"Osama Soliman from Vienna"
Oil prices were recorded in trading yesterday by rises on hopes of a US, China trade agreement, but Chinese industrial data are weak as limit gains.
Brent crude rose 26 cents, or 0.4 percent, to $ 62.28 a barrel by 13:37 GMT, and West Texas Intermediate crude rose 0.3 percent, or 20 cents, to $ 56.86 a barrel.
Crude oil prices have been limited in response to geopolitical risks and have remained at moderate levels, according to oil analysts and analysts, pointing to the International Monetary Fund's assertion that global oil prices are undergoing relative separation from geopolitical tensions.
They pointed out that the weak impact on prices or what is known as the risk premium has been and is still caused by a corresponding rise in the level of US shale oil production, as well as the escalation of trade disputes that weak global growth.
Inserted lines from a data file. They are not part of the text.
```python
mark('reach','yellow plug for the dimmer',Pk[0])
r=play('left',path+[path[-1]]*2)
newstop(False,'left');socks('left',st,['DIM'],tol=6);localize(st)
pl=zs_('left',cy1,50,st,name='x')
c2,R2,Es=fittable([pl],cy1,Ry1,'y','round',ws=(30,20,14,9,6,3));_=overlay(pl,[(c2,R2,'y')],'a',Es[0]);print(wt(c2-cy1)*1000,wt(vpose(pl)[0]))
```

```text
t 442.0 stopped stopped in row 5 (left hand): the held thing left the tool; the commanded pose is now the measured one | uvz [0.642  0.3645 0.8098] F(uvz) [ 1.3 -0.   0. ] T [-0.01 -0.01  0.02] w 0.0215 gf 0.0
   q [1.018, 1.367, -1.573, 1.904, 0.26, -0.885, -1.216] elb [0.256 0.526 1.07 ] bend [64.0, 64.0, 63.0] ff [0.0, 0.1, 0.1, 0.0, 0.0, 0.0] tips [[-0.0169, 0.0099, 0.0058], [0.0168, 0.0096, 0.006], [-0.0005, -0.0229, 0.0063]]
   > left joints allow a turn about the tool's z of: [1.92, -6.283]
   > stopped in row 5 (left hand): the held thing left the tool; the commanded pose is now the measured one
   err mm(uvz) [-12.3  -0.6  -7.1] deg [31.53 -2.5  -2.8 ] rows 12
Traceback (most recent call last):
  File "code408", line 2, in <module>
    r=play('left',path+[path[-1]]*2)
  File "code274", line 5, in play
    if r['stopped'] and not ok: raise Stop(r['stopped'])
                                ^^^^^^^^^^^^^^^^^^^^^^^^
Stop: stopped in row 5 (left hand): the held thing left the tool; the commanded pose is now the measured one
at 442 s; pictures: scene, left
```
In this context, he said, for "economic" Ross Kennedy, Managing Director of "Q-HIV" energy services, some economic data from China led to declines price at the beginning of the week after renewed concerns about demand, especially that the expected breakthrough in US trade negotiations China has not yet materialized features although there was some optimism surrounding the market in the light of the possibility of concluding an effective agreement that will put an end to trade disputes, which escalated widely in recent weeks.
He added that the current production cuts of the "OPEC +" coalition, which amounted to 1.2 million barrels per day and extends until March next year did not push oil prices to rise correctly to strengthen the budgets of most producing countries, some of which need prices around $ 80 a barrel.
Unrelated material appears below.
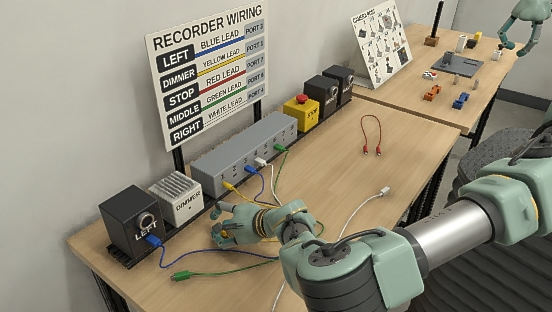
For his part, explained to the "economist" Alexander Bogle, an analyst at the international energy company "GB Energy", that oil investments are still growing at a weak pace due to the environment of discouraging prices and uncertainty surrounding the global economy.
He pointed to the decline of conventional oil and gas discoveries since the so-called shale oil revolution and the subsequent decline in oil prices, which led to the decline of investment to the lowest level in 70 years.
Dan Bosca, senior analyst at UniCredit International Bank, told "Al-Eqtisadiah" that crude oil, according to most international estimates, will continue to play a major role in the global energy mix.
He pointed out that the "OPEC" countries adhere to their international commitments to combat climate change, especially the Paris Agreement, despite the US president's doubts about climate change and his refusal to commit to reducing carbon emissions in his country and pushed for more use of coal and oil.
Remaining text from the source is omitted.